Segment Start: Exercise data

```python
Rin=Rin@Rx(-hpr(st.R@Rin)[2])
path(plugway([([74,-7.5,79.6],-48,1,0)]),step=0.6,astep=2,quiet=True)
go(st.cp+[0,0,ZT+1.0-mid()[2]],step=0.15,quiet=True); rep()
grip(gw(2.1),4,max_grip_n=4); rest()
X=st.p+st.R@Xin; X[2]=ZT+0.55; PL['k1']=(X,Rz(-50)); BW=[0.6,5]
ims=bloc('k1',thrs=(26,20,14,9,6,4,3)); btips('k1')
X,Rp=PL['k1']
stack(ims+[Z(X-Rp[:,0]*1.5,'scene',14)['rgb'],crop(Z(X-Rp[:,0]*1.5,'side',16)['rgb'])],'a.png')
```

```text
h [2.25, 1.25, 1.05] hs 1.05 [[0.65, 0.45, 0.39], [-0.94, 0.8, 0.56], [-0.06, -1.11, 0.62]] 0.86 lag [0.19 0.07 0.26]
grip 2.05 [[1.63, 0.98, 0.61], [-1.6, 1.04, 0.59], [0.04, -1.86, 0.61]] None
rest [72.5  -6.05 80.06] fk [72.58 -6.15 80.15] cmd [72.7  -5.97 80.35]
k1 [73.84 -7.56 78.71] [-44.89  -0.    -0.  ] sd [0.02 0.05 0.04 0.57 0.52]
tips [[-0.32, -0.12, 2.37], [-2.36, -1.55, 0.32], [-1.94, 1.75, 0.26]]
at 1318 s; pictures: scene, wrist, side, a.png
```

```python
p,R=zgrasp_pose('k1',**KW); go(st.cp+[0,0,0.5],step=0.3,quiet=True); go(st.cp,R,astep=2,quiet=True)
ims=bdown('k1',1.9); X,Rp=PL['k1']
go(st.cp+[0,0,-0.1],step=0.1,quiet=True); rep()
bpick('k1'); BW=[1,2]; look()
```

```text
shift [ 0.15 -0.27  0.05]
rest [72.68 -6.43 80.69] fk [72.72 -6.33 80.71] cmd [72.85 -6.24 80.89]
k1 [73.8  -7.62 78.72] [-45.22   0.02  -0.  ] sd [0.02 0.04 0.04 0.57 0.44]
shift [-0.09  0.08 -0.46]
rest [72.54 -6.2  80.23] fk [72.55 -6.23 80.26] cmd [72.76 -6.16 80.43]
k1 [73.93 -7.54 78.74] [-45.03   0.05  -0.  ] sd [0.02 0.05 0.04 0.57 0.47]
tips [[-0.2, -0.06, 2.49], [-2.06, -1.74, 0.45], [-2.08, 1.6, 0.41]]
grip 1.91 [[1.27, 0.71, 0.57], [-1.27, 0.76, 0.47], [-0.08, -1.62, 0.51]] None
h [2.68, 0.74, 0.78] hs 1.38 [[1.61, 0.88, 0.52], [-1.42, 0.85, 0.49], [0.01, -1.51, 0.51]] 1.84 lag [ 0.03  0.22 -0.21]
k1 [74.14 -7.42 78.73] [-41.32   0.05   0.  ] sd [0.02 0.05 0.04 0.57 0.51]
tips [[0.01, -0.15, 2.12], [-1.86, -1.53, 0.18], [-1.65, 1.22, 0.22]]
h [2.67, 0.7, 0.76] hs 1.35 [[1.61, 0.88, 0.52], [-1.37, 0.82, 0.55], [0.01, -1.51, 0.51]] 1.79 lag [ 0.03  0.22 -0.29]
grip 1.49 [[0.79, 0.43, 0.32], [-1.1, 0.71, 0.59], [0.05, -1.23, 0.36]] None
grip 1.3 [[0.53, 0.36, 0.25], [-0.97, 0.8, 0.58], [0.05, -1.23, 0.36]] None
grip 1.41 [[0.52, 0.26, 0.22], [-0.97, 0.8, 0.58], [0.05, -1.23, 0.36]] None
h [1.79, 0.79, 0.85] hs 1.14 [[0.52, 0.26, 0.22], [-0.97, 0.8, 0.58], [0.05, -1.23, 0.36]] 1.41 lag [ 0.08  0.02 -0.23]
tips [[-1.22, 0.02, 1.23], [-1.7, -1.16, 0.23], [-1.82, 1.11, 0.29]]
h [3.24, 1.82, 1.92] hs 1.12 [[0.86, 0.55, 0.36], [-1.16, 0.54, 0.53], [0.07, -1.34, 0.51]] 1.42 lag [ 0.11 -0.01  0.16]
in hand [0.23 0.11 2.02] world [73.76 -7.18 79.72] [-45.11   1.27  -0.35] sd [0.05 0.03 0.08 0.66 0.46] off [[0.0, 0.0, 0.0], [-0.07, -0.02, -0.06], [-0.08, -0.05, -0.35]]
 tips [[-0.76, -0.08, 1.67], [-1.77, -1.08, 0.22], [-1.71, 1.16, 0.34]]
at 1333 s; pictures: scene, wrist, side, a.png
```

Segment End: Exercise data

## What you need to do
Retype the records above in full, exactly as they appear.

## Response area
```python
Rin=Rin@Rx(-hpr(st.R@Rin)[2])
path(plugway([([74,-7.5,79.6],-48,1,0)]),step=0.6,astep=2,quiet=True)
go(st.cp+[0,0,ZT+1.0-mid()[2]],step=0.15,quiet=True); rep()
grip(gw(2.1),4,max_grip_n=4); rest()
X=st.p+st.R@Xin; X[2]=ZT+0.55; PL['k1']=(X,Rz(-50)); BW=[0.6,5]
ims=bloc('k1',thrs=(26,20,14,9,6,4,3)); btips('k1')
X,Rp=PL['k1']
stack(ims+[Z(X-Rp[:,0]*1.5,'scene',14)['rgb'],crop(Z(X-Rp[:,0]*1.5,'side',16)['rgb'])],'a.png')
```

```text
h [2.25, 1.25, 1.05] hs 1.05 [[0.65, 0.45, 0.39], [-0.94, 0.8, 0.56], [-0.06, -1.11, 0.62]] 0.86 lag [0.19 0.07 0.26]
grip 2.05 [[1.63, 0.98, 0.61], [-1.6, 1.04, 0.59], [0.04, -1.86, 0.61]] None
rest [72.5  -6.05 80.06] fk [72.58 -6.15 80.15] cmd [72.7  -5.97 80.35]
k1 [73.84 -7.56 78.71] [-44.89  -0.    -0.  ] sd [0.02 0.05 0.04 0.57 0.52]
tips [[-0.32, -0.12, 2.37], [-2.36, -1.55, 0.32], [-1.94, 1.75, 0.26]]
at 1318 s; pictures: scene, wrist, side, a.png
```

```python
p,R=zgrasp_pose('k1',**KW); go(st.cp+[0,0,0.5],step=0.3,quiet=True); go(st.cp,R,astep=2,quiet=True)
ims=bdown('k1',1.9); X,Rp=PL['k1']
go(st.cp+[0,0,-0.1],step=0.1,quiet=True); rep()
bpick('k1'); BW=[1,2]; look()
```

```text
shift [ 0.15 -0.27  0.05]
rest [72.68 -6.43 80.69] fk [72.72 -6.33 80.71] cmd [72.85 -6.24 80.89]
k1 [73.8  -7.62 78.72] [-45.22   0.02  -0.  ] sd [0.02 0.04 0.04 0.57 0.44]
shift [-0.09  0.08 -0.46]
rest [72.54 -6.2  80.23] fk [72.55 -6.23 80.26] cmd [72.76 -6.16 80.43]
k1 [73.93 -7.54 78.74] [-45.03   0.05  -0.  ] sd [0.02 0.05 0.04 0.57 0.47]
tips [[-0.2, -0.06, 2.49], [-2.06, -1.74, 0.45], [-2.08, 1.6, 0.41]]
grip 1.91 [[1.27, 0.71, 0.57], [-1.27, 0.76, 0.47], [-0.08, -1.62, 0.51]] None
h [2.68, 0.74, 0.78] hs 1.38 [[1.61, 0.88, 0.52], [-1.42, 0.85, 0.49], [0.01, -1.51, 0.51]] 1.84 lag [ 0.03  0.22 -0.21]
k1 [74.14 -7.42 78.73] [-41.32   0.05   0.  ] sd [0.02 0.05 0.04 0.57 0.51]
tips [[0.01, -0.15, 2.12], [-1.86, -1.53, 0.18], [-1.65, 1.22, 0.22]]
h [2.67, 0.7, 0.76] hs 1.35 [[1.61, 0.88, 0.52], [-1.37, 0.82, 0.55], [0.01, -1.51, 0.51]] 1.79 lag [ 0.03  0.22 -0.29]
grip 1.49 [[0.79, 0.43, 0.32], [-1.1, 0.71, 0.59], [0.05, -1.23, 0.36]] None
grip 1.3 [[0.53, 0.36, 0.25], [-0.97, 0.8, 0.58], [0.05, -1.23, 0.36]] None
grip 1.41 [[0.52, 0.26, 0.22], [-0.97, 0.8, 0.58], [0.05, -1.23, 0.36]] None
h [1.79, 0.79, 0.85] hs 1.14 [[0.52, 0.26, 0.22], [-0.97, 0.8, 0.58], [0.05, -1.23, 0.36]] 1.41 lag [ 0.08  0.02 -0.23]
tips [[-1.22, 0.02, 1.23], [-1.7, -1.16, 0.23], [-1.82, 1.11, 0.29]]
h [3.24, 1.82, 1.92] hs 1.12 [[0.86, 0.55, 0.36], [-1.16, 0.54, 0.53], [0.07, -1.34, 0.51]] 1.42 lag [ 0.11 -0.01  0.16]
in hand [0.23 0.11 2.02] world [73.76 -7.18 79.72] [-45.11   1.27  -0.35] sd [0.05 0.03 0.08 0.66 0.46] off [[0.0, 0.0, 0.0], [-0.07, -0.02, -0.06], [-0.08, -0.05, -0.35]]
 tips [[-0.76, -0.08, 1.67], [-1.77, -1.08, 0.22], [-1.71, 1.16, 0.34]]
at 1333 s; pictures: scene, wrist, side, a.png
```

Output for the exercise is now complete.